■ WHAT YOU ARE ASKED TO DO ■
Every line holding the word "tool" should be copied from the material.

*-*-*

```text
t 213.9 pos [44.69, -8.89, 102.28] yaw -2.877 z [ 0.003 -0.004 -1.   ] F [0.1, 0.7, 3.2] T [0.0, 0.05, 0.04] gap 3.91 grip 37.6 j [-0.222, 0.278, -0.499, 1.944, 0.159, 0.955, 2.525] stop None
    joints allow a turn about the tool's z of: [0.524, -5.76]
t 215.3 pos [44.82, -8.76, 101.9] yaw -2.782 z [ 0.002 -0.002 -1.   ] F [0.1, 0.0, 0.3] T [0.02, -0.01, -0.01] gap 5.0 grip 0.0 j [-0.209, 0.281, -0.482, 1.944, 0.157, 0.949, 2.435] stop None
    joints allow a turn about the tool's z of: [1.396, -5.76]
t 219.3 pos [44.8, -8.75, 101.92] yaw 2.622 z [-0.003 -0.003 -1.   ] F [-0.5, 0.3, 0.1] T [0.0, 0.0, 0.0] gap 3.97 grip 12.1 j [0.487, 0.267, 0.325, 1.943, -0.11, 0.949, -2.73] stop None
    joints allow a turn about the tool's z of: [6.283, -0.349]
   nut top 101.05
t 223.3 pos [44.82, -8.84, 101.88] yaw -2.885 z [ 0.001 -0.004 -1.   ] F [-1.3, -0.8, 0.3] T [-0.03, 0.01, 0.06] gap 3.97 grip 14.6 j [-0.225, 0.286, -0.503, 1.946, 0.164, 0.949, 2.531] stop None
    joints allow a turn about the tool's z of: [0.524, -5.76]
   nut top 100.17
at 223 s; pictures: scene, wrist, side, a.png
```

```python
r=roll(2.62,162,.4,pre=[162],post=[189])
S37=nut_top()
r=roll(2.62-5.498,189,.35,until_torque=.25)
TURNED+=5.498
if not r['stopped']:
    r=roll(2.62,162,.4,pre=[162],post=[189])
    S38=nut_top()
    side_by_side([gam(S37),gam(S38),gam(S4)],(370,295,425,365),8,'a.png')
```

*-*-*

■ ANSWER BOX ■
    joints allow a turn about the tool's z of: [0.524, -5.76]
    joints allow a turn about the tool's z of: [1.396, -5.76]
    joints allow a turn about the tool's z of: [6.283, -0.349]
    joints allow a turn about the tool's z of: [0.524, -5.76]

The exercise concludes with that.